Edited January 26, 2009 by Sione
fix quote tag

[swansont]

Orbits are not wrong, there is nothing fundamentally wrong with the idea that electrons obey some classical laws of physics "inside" the atoms, just like they do for everything else.

 

We simply do not know equations of motion that can model atoms and predict their bonding properties, or perhaps we do know equations, but have not tried to do it properly.

 

Yes, orbits are wrong. As I mentioned before, the orbit of the ground state Bohr atom has one unit (hbar) of orbital angular momentum, and the excited state has two. But in actuality the 1S and 2S levels have no orbital angular momentum. The 2P state has one unit. The Bohr atom not only gets the value wrong, it doesn't allow for multiple values when n>1, meaning a whole lot of transitions are not explained by the Bohr model.

 

 

 

What are you referring to? Classical physics predicts and can calculate electron spin and magnetic moments

 

Spin magnetic moment

http://en.wikipedia.org/wiki/Spin_magnetic_moment

 

I was referring to orbital angular momentum. But classical physics has problems with explaining the electron. It's not a physical spin, first of all, and the g-factor isn't 2, and that gets into quantum electrodynamics.

 

 

 

We simply do not know the right equations or no one has managed to combine electrostatic and magnetic interaction. All the failed Bohr atom models and similar were only concerned with electrostatics and Coulomb equations, but not Lorentz, not magnetic dipole moment, nor magnetic torque equations.

 

I do not see any reason why classical physics can not actually model electron-proton interaction, explain electron coupling and atomic bonding better than quantum mechanics. All the attempts to model interaction of magnetic spin moments of charged particles seem to give good results and actually explain how and why.

 

 

Basically, it appears there is no complete equation of motion that can model electrostatic and magnetic fields interaction simultaneously. However when these forces are modeled separately we can get some general picture of it, some idea about distances and attraction/repulsion limits, which apparently seem to describe the reality and we get the similar numbers as with QM.

 

We do know the equations. If you think you can explain the Hydrogen atom classically, and do as well as QM, go ahead and try.

 

The bottom line is,

there is no real reason to think subatomic interaction can not be described by classical physics, just like everything else can.

 

I've mentioned a few of the shortcomings of classical physics. QM wasn't adopted because of its charm and good looks — it was adopted because classical physics fails, and QM works.

[Sione]

Yes, orbits are wrong. As I mentioned before, the orbit of the ground state Bohr atom has one unit (hbar) of orbital angular momentum, and the excited state has two. But in actuality the 1S and 2S levels have no...

 

"Orbits", as a concept, have no direct computational impact, it is an observational description and as such can not be really responsible for the failure of some incomplete theory and damnation of the whole 'classical physics' approach.

 

Orbits are not wrong just because Bohr model does not work for everything, that is way to much to say about some concept of something orbiting something in smooth path, as opposed to jumping around, disappearing and reappearing as in QM. Bohr model has nothing to do with magnetic fields and it is not representative of 'classical physics' approach, it is just one of the many simplifications and approximations, but even then it gives some impressive results.

 

 

Do you find it logical we can see particles always describe smooth paths and obey classical physics when we collide them in particle accelerators and plot their trajectories, but only "inside" the atom they start to behave like ghosts? QM works, it has rules based on statistics and produces results that fit statistics, but those equations say nothing about mechanics and interaction.

 

 

Where does classical physics fail exactly?

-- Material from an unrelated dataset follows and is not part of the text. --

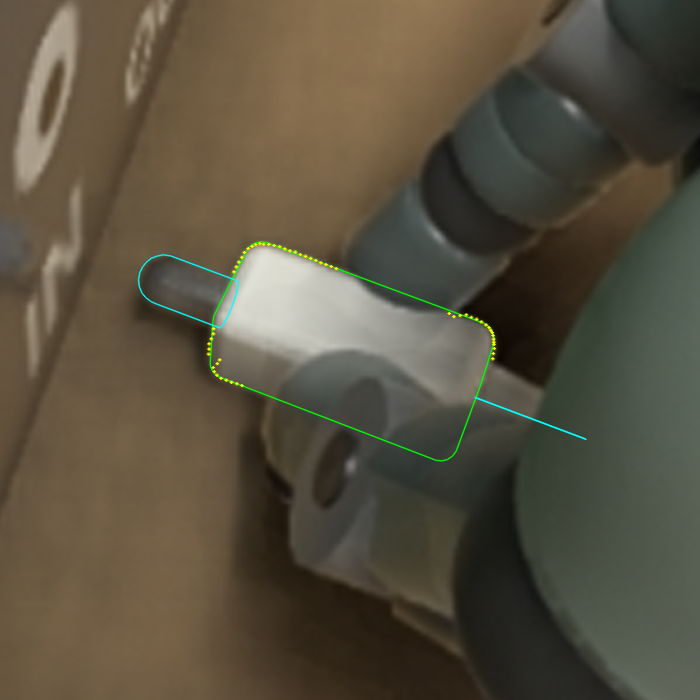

Do you think it is impossible to describe subatomic interaction based on known forces, why?

 

 

 

I was referring to orbital angular momentum. But classical physics has problems with explaining the electron. It's not a physical spin, first of all, and the g-factor isn't 2, and that gets into quantum electrodynamics.

 

How do you know it is not a physical spin?

 

Perhaps not, but how curious is then that we can model it as if it is physical spin. Do you find it surprising such quantum property can be modeled with classical physics?

 

 

 

By the way, as far as I can see, and what you later suggest yourself, we do have all those equations ...for angular momentum in magnetic field, magnetic moment for orbiting electron or spinning electron.

 

 

We do know the equations. If you think you can explain the Hydrogen atom classically, and do as well as QM, go ahead and try.

 

 

Are you saying we have equations, or not?

 

Are you saying we have equations, but they do not work?

 

 

I'm saying that I might explain Hydrogen atom and more, once we can combine the electrostatic and magnetic equations of motions into one. Such equations do not seem to exist, the equations that will combine Coulomb + Lorentz + Magnetic Torque + Spin Dipole Moment.

 

Without such COMPLETE attempt at modeling subatomic interaction it is not scientifically wise to give up of such possibility, there is simply no evidence that points classical physic is unable to model it.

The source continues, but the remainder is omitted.